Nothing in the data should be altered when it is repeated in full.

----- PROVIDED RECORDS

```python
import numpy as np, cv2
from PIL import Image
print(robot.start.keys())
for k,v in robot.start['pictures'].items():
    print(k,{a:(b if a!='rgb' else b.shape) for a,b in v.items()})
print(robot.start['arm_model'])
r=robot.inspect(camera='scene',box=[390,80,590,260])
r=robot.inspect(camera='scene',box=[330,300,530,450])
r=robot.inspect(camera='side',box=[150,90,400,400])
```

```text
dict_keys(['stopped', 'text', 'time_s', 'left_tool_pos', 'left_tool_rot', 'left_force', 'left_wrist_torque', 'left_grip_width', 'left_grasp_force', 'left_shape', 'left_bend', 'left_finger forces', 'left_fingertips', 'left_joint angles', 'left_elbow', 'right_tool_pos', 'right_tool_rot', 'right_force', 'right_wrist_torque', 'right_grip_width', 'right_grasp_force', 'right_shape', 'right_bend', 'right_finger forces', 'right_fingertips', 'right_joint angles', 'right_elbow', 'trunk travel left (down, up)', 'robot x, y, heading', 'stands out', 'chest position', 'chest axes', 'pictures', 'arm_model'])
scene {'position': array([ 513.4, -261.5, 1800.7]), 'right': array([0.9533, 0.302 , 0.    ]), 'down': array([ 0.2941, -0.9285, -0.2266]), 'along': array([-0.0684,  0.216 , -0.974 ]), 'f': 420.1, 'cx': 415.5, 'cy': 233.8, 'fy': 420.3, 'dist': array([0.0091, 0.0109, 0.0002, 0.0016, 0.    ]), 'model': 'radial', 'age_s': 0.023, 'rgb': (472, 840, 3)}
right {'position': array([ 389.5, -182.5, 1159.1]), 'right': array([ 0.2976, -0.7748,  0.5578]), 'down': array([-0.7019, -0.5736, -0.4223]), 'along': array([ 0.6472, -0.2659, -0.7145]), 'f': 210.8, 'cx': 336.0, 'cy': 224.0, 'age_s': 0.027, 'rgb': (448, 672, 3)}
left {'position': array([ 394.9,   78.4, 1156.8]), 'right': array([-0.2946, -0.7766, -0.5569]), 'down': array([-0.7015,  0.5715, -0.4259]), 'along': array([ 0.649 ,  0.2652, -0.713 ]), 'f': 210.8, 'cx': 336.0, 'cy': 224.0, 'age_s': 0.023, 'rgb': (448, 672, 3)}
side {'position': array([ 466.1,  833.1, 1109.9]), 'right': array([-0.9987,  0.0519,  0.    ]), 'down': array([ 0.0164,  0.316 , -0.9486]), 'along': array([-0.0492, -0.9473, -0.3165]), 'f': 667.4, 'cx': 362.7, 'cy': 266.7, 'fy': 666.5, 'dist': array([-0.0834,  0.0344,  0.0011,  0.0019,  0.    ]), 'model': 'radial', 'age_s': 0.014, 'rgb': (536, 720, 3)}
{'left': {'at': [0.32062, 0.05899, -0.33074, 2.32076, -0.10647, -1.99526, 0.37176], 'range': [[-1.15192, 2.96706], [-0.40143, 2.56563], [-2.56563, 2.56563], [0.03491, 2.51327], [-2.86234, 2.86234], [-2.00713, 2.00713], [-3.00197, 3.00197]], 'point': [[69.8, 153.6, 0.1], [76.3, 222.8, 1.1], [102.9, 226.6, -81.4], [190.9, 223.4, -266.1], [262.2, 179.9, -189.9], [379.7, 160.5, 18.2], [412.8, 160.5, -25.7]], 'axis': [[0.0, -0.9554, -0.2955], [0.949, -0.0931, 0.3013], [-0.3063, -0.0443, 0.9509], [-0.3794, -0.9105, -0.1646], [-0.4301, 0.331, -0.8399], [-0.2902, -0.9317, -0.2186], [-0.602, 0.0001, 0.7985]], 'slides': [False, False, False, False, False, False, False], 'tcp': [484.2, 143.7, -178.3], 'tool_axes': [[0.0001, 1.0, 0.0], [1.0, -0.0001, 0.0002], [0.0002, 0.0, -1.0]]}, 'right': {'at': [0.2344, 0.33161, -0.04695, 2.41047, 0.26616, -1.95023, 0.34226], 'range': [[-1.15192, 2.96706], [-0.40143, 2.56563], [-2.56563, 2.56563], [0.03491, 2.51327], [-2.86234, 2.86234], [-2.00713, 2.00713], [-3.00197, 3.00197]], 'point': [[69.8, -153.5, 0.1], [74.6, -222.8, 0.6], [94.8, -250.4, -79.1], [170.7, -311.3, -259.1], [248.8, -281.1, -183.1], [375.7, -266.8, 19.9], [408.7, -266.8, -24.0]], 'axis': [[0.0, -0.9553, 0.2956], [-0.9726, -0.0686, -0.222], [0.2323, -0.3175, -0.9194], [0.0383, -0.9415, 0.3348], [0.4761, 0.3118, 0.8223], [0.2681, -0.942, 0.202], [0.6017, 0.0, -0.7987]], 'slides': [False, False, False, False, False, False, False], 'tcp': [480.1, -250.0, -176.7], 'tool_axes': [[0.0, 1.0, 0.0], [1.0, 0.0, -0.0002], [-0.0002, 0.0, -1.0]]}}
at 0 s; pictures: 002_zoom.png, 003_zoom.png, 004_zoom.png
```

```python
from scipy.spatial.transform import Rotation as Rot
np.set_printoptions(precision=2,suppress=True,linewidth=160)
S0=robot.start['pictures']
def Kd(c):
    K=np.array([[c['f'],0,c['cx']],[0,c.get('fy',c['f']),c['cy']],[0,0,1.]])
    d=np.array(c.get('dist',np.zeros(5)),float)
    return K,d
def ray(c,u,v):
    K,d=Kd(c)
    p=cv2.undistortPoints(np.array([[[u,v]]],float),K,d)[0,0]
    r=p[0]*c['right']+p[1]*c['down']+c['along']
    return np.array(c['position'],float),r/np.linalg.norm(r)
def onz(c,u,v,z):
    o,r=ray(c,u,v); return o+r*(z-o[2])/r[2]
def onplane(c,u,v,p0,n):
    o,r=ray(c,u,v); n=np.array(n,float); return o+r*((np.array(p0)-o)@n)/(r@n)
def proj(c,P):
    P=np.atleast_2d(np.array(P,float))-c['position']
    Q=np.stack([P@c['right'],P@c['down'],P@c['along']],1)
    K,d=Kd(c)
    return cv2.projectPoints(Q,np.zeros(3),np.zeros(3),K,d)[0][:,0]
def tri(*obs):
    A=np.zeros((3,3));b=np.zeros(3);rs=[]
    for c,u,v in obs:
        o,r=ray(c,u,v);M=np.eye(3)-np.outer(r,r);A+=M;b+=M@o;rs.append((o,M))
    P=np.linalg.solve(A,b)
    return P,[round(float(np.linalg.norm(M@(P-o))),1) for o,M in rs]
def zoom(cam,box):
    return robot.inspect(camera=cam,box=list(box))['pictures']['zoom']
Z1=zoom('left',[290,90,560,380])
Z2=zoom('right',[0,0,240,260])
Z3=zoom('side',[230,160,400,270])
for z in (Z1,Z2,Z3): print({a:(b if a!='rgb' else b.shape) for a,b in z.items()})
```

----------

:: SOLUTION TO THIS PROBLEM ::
```python
import numpy as np, cv2
from PIL import Image
print(robot.start.keys())
for k,v in robot.start['pictures'].items():
    print(k,{a:(b if a!='rgb' else b.shape) for a,b in v.items()})
print(robot.start['arm_model'])
r=robot.inspect(camera='scene',box=[390,80,590,260])
r=robot.inspect(camera='scene',box=[330,300,530,450])
r=robot.inspect(camera='side',box=[150,90,400,400])
```

```text
dict_keys(['stopped', 'text', 'time_s', 'left_tool_pos', 'left_tool_rot', 'left_force', 'left_wrist_torque', 'left_grip_width', 'left_grasp_force', 'left_shape', 'left_bend', 'left_finger forces', 'left_fingertips', 'left_joint angles', 'left_elbow', 'right_tool_pos', 'right_tool_rot', 'right_force', 'right_wrist_torque', 'right_grip_width', 'right_grasp_force', 'right_shape', 'right_bend', 'right_finger forces', 'right_fingertips', 'right_joint angles', 'right_elbow', 'trunk travel left (down, up)', 'robot x, y, heading', 'stands out', 'chest position', 'chest axes', 'pictures', 'arm_model'])
scene {'position': array([ 513.4, -261.5, 1800.7]), 'right': array([0.9533, 0.302 , 0.    ]), 'down': array([ 0.2941, -0.9285, -0.2266]), 'along': array([-0.0684,  0.216 , -0.974 ]), 'f': 420.1, 'cx': 415.5, 'cy': 233.8, 'fy': 420.3, 'dist': array([0.0091, 0.0109, 0.0002, 0.0016, 0.    ]), 'model': 'radial', 'age_s': 0.023, 'rgb': (472, 840, 3)}
right {'position': array([ 389.5, -182.5, 1159.1]), 'right': array([ 0.2976, -0.7748,  0.5578]), 'down': array([-0.7019, -0.5736, -0.4223]), 'along': array([ 0.6472, -0.2659, -0.7145]), 'f': 210.8, 'cx': 336.0, 'cy': 224.0, 'age_s': 0.027, 'rgb': (448, 672, 3)}
left {'position': array([ 394.9,   78.4, 1156.8]), 'right': array([-0.2946, -0.7766, -0.5569]), 'down': array([-0.7015,  0.5715, -0.4259]), 'along': array([ 0.649 ,  0.2652, -0.713 ]), 'f': 210.8, 'cx': 336.0, 'cy': 224.0, 'age_s': 0.023, 'rgb': (448, 672, 3)}
side {'position': array([ 466.1,  833.1, 1109.9]), 'right': array([-0.9987,  0.0519,  0.    ]), 'down': array([ 0.0164,  0.316 , -0.9486]), 'along': array([-0.0492, -0.9473, -0.3165]), 'f': 667.4, 'cx': 362.7, 'cy': 266.7, 'fy': 666.5, 'dist': array([-0.0834,  0.0344,  0.0011,  0.0019,  0.    ]), 'model': 'radial', 'age_s': 0.014, 'rgb': (536, 720, 3)}
{'left': {'at': [0.32062, 0.05899, -0.33074, 2.32076, -0.10647, -1.99526, 0.37176], 'range': [[-1.15192, 2.96706], [-0.40143, 2.56563], [-2.56563, 2.56563], [0.03491, 2.51327], [-2.86234, 2.86234], [-2.00713, 2.00713], [-3.00197, 3.00197]], 'point': [[69.8, 153.6, 0.1], [76.3, 222.8, 1.1], [102.9, 226.6, -81.4], [190.9, 223.4, -266.1], [262.2, 179.9, -189.9], [379.7, 160.5, 18.2], [412.8, 160.5, -25.7]], 'axis': [[0.0, -0.9554, -0.2955], [0.949, -0.0931, 0.3013], [-0.3063, -0.0443, 0.9509], [-0.3794, -0.9105, -0.1646], [-0.4301, 0.331, -0.8399], [-0.2902, -0.9317, -0.2186], [-0.602, 0.0001, 0.7985]], 'slides': [False, False, False, False, False, False, False], 'tcp': [484.2, 143.7, -178.3], 'tool_axes': [[0.0001, 1.0, 0.0], [1.0, -0.0001, 0.0002], [0.0002, 0.0, -1.0]]}, 'right': {'at': [0.2344, 0.33161, -0.04695, 2.41047, 0.26616, -1.95023, 0.34226], 'range': [[-1.15192, 2.96706], [-0.40143, 2.56563], [-2.56563, 2.56563], [0.03491, 2.51327], [-2.86234, 2.86234], [-2.00713, 2.00713], [-3.00197, 3.00197]], 'point': [[69.8, -153.5, 0.1], [74.6, -222.8, 0.6], [94.8, -250.4, -79.1], [170.7, -311.3, -259.1], [248.8, -281.1, -183.1], [375.7, -266.8, 19.9], [408.7, -266.8, -24.0]], 'axis': [[0.0, -0.9553, 0.2956], [-0.9726, -0.0686, -0.222], [0.2323, -0.3175, -0.9194], [0.0383, -0.9415, 0.3348], [0.4761, 0.3118, 0.8223], [0.2681, -0.942, 0.202], [0.6017, 0.0, -0.7987]], 'slides': [False, False, False, False, False, False, False], 'tcp': [480.1, -250.0, -176.7], 'tool_axes': [[0.0, 1.0, 0.0], [1.0, 0.0, -0.0002], [-0.0002, 0.0, -1.0]]}}
at 0 s; pictures: 002_zoom.png, 003_zoom.png, 004_zoom.png
```

```python
from scipy.spatial.transform import Rotation as Rot
np.set_printoptions(precision=2,suppress=True,linewidth=160)
S0=robot.start['pictures']
def Kd(c):
    K=np.array([[c['f'],0,c['cx']],[0,c.get('fy',c['f']),c['cy']],[0,0,1.]])
    d=np.array(c.get('dist',np.zeros(5)),float)
    return K,d
def ray(c,u,v):
    K,d=Kd(c)
    p=cv2.undistortPoints(np.array([[[u,v]]],float),K,d)[0,0]
    r=p[0]*c['right']+p[1]*c['down']+c['along']
    return np.array(c['position'],float),r/np.linalg.norm(r)
def onz(c,u,v,z):
    o,r=ray(c,u,v); return o+r*(z-o[2])/r[2]
def onplane(c,u,v,p0,n):
    o,r=ray(c,u,v); n=np.array(n,float); return o+r*((np.array(p0)-o)@n)/(r@n)
def proj(c,P):
    P=np.atleast_2d(np.array(P,float))-c['position']
    Q=np.stack([P@c['right'],P@c['down'],P@c['along']],1)
    K,d=Kd(c)
    return cv2.projectPoints(Q,np.zeros(3),np.zeros(3),K,d)[0][:,0]
def tri(*obs):
    A=np.zeros((3,3));b=np.zeros(3);rs=[]
    for c,u,v in obs:
        o,r=ray(c,u,v);M=np.eye(3)-np.outer(r,r);A+=M;b+=M@o;rs.append((o,M))
    P=np.linalg.solve(A,b)
    return P,[round(float(np.linalg.norm(M@(P-o))),1) for o,M in rs]
def zoom(cam,box):
    return robot.inspect(camera=cam,box=list(box))['pictures']['zoom']
Z1=zoom('left',[290,90,560,380])
Z2=zoom('right',[0,0,240,260])
Z3=zoom('side',[230,160,400,270])
for z in (Z1,Z2,Z3): print({a:(b if a!='rgb' else b.shape) for a,b in z.items()})
```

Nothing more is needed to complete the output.